Tionna was one of eight children in the hospital on Thursday who received a surprise visit from the troopers, who came by to bring a little Christmas joy.

Ward said every year the Alabama State Trooper Association visits children who have to spend the holidays in the hospital to give them little teddy bears dressed in a trooper uniform.

“It can get emotional,” said Trooper Melissa Hubbard.

Tionna’s mother, Maggie Brand, she is hoping her daughter will be able to return home for Christmas.

“We don’t know when she can go home,” she said.

Brand is not alone.

Down the hall, Pricilla Joy is worried about her three-year-old daughter Reality.

“Her arm is really swollen,” she said. “I don’t know when she can come home.”

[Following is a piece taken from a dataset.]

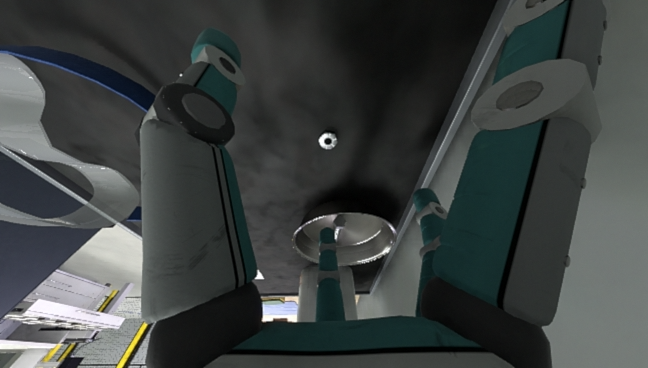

Reality was asleep in her crib when the troopers came by the see her, but they made certain that she would have a nice surprise when she woke up.

Takira Smitherman, 12, looked like she was about to fall asleep herself when the troopers came by to give her a bear.

Takira’s mother said the gift and visit were greatly appreciated.

“It was so nice of them to come by,” she said. “(Takira) is not doing too well.”

The troopers spent nearly an hour in the pediatric unit talking with parents, visiting children and doing their best to lift some spirits.

Ward said the bears distributed to the children at Vaughan were similar to the ones kept in trooper patrol vehicles.

“We use them at accident scenes that involve children to help them calm down and make the situation a little less tense for them,” he said.

Ward said he hoped the bears brought a little comfort to the children who need it the most this Christmas.